One great short story to read today: Helen Oyeyemi’s “Books and Roses”
According to the powers that be (er, apparently according to Dan Wickett of the Emerging Writers Network), May is Short Story Month. To celebrate, for the second year in a row, the Literary Hub staff will be recommending a single short story, free* to read online, every (work) day of the month. Why not read along with us? Today, we recommend:
“Books and Roses” by Helen Oyeyemi
This was the first thing of Oyeyemi’s that I ever read, and it’s a perfect introduction to her coolly magical style. It is also one of the rare stories to have a genuine impact on my life: as I wrote about recently, I was taken by her description of St. Jordi’s Day and suggested to my then-girlfriend that we make it our romantic tradition instead of Valentine’s Day. Fast-forward and we’re married, and we still give each other books and roses (well, flowers anyway) every April 23rd. Maybe you’ll start doing that, too.
The story begins:
Once upon a time in Catalonia a baby was found in a chapel. This was over at Santa Maria de Montserrat. It was an April morning. And the baby was so wriggly and minuscule that the basket she was found in looked empty at first glance. The child had got lost in a corner of it, but courageously wriggled her way back up to the top fold of the blanket in order to peep out.
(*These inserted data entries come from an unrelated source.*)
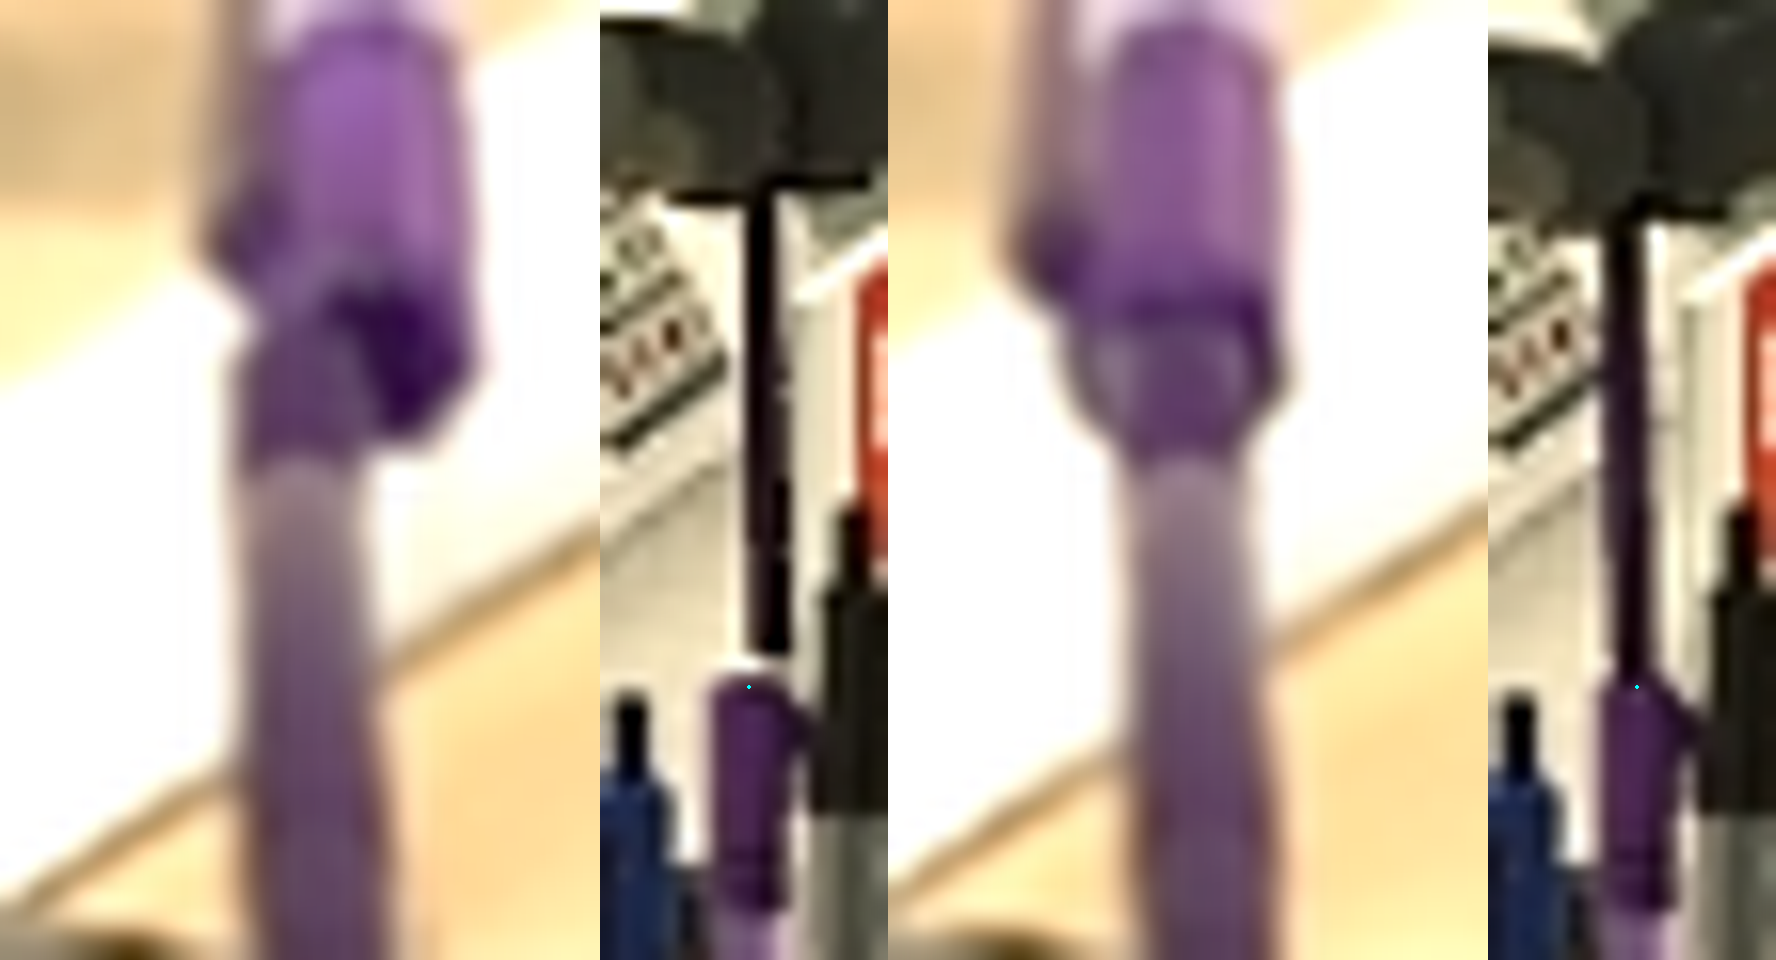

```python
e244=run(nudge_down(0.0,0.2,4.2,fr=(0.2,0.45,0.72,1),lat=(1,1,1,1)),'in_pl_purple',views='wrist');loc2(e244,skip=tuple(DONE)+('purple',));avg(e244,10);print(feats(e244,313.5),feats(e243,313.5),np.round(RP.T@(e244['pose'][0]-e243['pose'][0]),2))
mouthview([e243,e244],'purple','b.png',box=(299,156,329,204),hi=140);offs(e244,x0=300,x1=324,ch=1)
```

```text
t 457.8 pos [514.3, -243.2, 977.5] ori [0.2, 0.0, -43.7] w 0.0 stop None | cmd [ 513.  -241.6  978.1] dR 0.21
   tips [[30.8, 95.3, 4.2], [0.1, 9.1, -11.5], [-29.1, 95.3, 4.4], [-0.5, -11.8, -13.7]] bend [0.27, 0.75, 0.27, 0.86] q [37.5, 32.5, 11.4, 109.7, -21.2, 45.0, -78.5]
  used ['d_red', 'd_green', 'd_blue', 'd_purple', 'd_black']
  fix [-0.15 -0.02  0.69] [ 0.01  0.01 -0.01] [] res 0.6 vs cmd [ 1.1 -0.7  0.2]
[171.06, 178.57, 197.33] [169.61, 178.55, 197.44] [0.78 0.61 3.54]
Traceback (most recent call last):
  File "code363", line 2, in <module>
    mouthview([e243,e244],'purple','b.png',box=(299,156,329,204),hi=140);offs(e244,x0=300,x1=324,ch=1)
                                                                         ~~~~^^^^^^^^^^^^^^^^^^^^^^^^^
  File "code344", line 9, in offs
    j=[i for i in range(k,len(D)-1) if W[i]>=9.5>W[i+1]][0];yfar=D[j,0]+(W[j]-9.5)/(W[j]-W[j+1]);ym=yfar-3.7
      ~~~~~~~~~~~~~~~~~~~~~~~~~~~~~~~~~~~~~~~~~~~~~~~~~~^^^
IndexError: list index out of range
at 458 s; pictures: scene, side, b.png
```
The monk who found this basket searched for an explanation. His eyes met the wooden eyes of the Virgin of Montserrat, a mother who has held her child on her lap for centuries, a gilded child that doesn’t breathe or grow. In looking upon that great lady the monk received a measure of her unquestioning love and fell to his knees to pray for further guidance, only to find that he’d knelt on a slip of paper that the baby had dislodged with her wriggling.
*If you hit a paywall, we recommend trying with a different/private/incognito browser (but listen, you didn’t hear it from us).